Такие чувства обуревали Сансиро, когда он, стоя в самом центре Токио смотрел на проносившиеся мимо трамваи, поезда, на людей в белых кимоно, на людей в чёрных кимоно. Сансиро и не подозревал о существовании другого мира, мира духовного, составляющего внутреннюю жизнь студентов. Идеи Мэйдзи преобразили Японию за сорок лет. На подобные коренные перемены Западу понадобилось целых три века.
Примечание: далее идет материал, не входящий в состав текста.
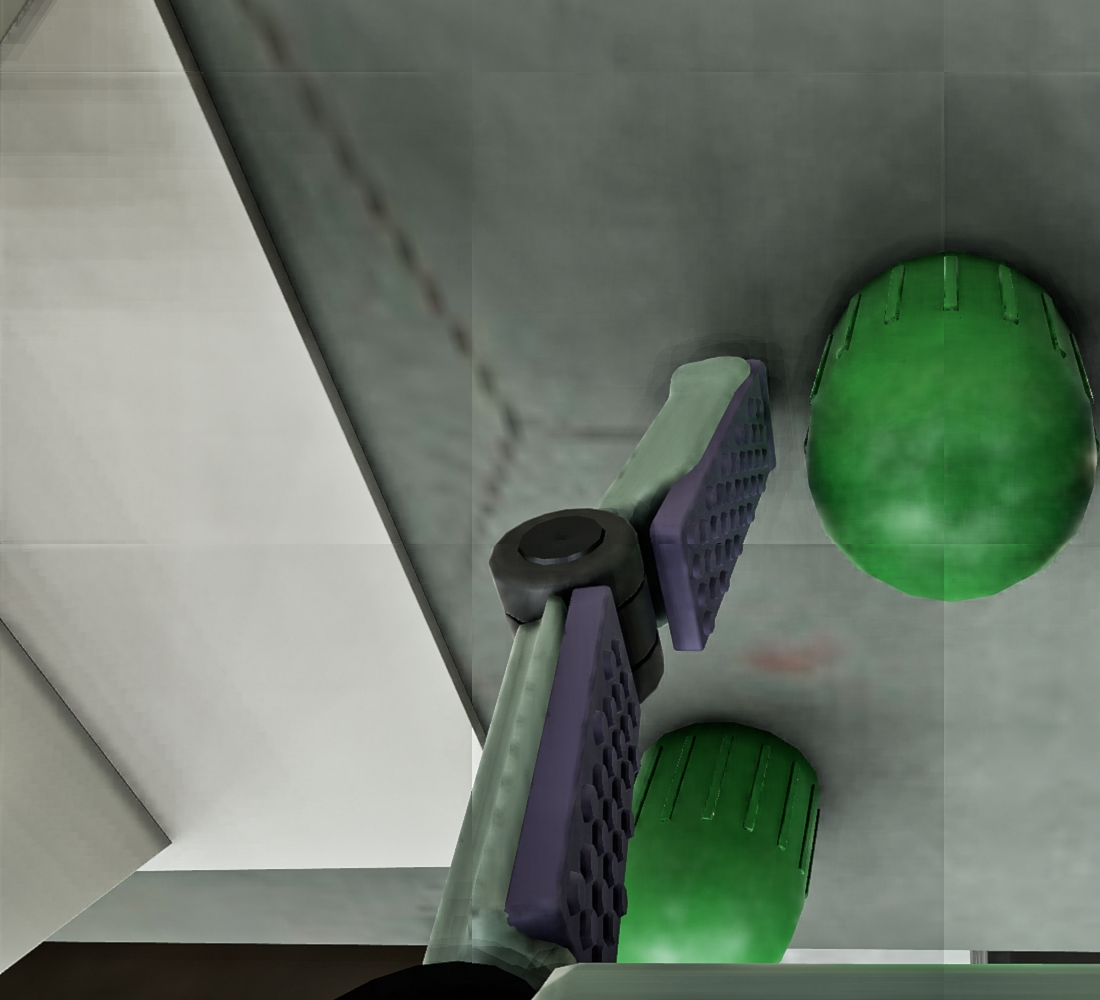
Однажды, когда Сансиро, сидя дома, скучал в одиночестве в самом центре беспрерывно меняющего свой облик Токио, пришло письмо от матери. Первое письмо, полученное им в Токио. Мать писала обо всём понемножку. Прежде всего она сообщала, что нынче, хвала господу, богатый урожай, затем просила его беречь здоровье, а также остерегаться хитрых и злых людей, которых так много в Токио («так что будь осторожен»). Из письма он узнал, что деньги на ученье будет получать в конце каждого месяца («так что не беспокойся»). Заканчивалось письмо сообщением о двоюродном брате Масэ-сан из семьи Кацуда, который, как она слышала, окончил естественный факультет и теперь, кажется, работает в университете. Пусть Сансиро его навестит и попросит помочь. Имя этого человека, что было, собственно, самым главным, она, видимо, поначалу забыла написать, так как на полях была приписка: «Г-н Сохати Нономия», и несколько новостей. Ао, чёрный конь Саку, вдруг заболел и издох, Саку очень переживает. О-Мицу-сан принесла в подарок форель, и они всю её съели — в Токио, увы, не пошлёшь, протухнет в дороге. И ещё кое-что в том же духе.